Юа, вяло и остолбенело поглядев под ноги да вперед, всё в ту же сгущающуюся пыльную даль, едва уловимо качнул головой, неожиданно для самого себя не огрызаясь, не выпаливая на скорую руку, что оно ему нахрен не нужно и что засунь ты себе свою идиотскую заботу куда подальше, придурочный фигляр, а, ловя свечно-теплый, незнакомый, мягко окутывающий за плечи уют, только тихо, прячась подбородком под воротником и прикрывая лицо швыряемыми туда и сюда волосами, пробормотал:
— Нет. У меня нет родителей. То есть тех, настоящих… полноценных… как у других, которые… чтобы родили и оставили жить при себе. Эти — скорее что-то вроде приемных. Наверное. Почти.
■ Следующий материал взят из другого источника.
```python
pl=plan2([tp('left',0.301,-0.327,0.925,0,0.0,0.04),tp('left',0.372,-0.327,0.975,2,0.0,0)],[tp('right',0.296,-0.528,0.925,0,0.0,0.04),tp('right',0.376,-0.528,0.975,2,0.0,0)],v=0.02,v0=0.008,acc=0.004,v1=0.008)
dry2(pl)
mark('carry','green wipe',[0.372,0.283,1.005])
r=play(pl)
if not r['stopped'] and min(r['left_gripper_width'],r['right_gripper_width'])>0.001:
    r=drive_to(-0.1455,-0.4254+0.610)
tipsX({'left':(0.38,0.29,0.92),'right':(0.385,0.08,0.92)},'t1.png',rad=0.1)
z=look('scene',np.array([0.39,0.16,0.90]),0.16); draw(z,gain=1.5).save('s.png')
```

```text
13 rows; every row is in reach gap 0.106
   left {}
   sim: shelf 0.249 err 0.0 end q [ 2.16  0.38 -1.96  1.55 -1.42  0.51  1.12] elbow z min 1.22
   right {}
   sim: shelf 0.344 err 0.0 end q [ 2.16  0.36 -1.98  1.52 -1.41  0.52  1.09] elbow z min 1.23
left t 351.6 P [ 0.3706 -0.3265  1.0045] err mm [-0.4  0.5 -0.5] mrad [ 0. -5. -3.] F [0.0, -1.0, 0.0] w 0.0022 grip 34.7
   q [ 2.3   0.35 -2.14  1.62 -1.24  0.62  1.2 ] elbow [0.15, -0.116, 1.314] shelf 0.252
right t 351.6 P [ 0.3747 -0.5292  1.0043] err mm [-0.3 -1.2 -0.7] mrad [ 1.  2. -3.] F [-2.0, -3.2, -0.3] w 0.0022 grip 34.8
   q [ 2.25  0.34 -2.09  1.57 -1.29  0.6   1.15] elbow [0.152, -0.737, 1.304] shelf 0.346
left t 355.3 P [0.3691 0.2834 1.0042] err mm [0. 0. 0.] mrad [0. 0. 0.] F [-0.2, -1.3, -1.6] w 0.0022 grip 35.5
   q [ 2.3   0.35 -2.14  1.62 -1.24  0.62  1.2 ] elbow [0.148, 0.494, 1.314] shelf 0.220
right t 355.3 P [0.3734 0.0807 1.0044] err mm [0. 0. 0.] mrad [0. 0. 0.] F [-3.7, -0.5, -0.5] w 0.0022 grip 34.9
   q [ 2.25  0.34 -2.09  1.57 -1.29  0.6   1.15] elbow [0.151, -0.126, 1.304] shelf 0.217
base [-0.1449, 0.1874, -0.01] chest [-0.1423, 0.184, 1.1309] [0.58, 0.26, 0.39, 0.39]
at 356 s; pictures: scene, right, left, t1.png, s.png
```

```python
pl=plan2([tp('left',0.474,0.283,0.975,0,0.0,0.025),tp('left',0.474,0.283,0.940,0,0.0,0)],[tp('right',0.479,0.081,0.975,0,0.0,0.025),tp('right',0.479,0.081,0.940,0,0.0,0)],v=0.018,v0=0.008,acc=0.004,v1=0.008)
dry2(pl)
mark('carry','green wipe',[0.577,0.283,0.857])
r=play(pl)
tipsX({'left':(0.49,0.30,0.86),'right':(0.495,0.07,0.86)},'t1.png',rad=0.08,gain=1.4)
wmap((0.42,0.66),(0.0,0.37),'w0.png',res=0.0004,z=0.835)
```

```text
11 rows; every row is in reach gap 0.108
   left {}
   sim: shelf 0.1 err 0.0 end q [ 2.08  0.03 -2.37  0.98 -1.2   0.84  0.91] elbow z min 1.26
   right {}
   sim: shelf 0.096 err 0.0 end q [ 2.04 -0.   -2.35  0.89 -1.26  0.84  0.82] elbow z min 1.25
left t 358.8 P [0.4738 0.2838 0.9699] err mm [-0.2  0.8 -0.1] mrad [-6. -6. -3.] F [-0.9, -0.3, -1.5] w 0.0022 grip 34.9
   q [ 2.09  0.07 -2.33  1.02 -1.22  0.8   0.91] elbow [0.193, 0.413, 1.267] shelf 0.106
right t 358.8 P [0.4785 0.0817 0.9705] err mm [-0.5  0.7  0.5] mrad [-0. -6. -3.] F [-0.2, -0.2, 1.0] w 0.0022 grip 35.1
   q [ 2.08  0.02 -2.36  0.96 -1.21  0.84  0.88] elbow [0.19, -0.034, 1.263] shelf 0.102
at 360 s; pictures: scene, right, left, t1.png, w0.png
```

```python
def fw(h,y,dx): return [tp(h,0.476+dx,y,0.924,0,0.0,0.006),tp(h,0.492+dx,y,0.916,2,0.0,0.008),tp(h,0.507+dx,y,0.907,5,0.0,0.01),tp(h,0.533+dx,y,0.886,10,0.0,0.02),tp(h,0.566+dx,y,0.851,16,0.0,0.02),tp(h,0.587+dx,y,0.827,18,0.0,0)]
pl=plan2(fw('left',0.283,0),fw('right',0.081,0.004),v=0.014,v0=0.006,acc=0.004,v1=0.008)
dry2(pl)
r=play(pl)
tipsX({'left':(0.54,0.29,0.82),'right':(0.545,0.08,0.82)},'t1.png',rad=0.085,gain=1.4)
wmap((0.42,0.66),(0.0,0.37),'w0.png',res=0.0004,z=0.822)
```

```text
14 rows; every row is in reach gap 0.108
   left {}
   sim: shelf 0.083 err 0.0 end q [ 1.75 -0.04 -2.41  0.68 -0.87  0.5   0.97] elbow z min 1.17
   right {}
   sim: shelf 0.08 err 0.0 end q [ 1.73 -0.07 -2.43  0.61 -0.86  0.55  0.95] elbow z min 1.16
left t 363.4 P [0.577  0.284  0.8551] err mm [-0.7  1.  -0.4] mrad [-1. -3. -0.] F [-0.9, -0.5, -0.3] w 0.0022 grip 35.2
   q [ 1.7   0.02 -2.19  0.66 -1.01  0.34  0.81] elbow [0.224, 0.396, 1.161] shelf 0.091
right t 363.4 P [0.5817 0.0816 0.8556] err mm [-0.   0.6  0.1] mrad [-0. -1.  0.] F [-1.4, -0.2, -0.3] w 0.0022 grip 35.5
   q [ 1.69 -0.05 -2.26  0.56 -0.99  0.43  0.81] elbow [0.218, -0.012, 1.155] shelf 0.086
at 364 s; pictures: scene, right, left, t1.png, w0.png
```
— Не бывает худа без добра, как они говорят… — Чего Уэльс точно не ожидал, так это того, что Рейнхарт, опять заграбастав его плечо грузно опустившейся ладонью и опутавшись возле костяшки стиснувшимися пальцами, возьмет и, утвердительно — то ли самому себе, то ли своим мыслям, то ли кому-то, кого видел лишь он один — кивнув, выпалит вот это. — Знаешь что? К черту родителей. Я тоже, если обобщить и отпустить некоторые нюансы, о которых ты сейчас навряд ли захочешь слушать, рос без присутствия оных. — Это был первый раз, когда с ним говорили об этом так, говорили об этом вообще, не отругивая за упоминание о чертовом не кровном родстве, которое волновало мало, но оставляло давно потерянную надежду на что-нибудь, чего не хватало последние десять лет, и уют внутри от этих слов разбух настолько, обещая вот-вот перестать помещаться в груди, что мальчик не удержался, приподнял глаза и принялся мельком разглядывать этого непостижимого лиса, чеканящего с одной стороны строгий, а с другой — развязный и рваный шаг; смятые письма всё еще находились у него в пальцах, и пальцы эти бегло и рассеянно то обрывали края, то складывали и раскладывали пожелтевшую бумагу в обескрыленные калечные самолетики. — Если нет того, кто захочет о тебе спохватиться, доставив своим вмешательством некоторую головную боль — мне же и легче тебя похищать, мальчик мой… Однако же, не могу не полюбопытствовать, что должно значить это твое очаровательное неуверенное «почти»?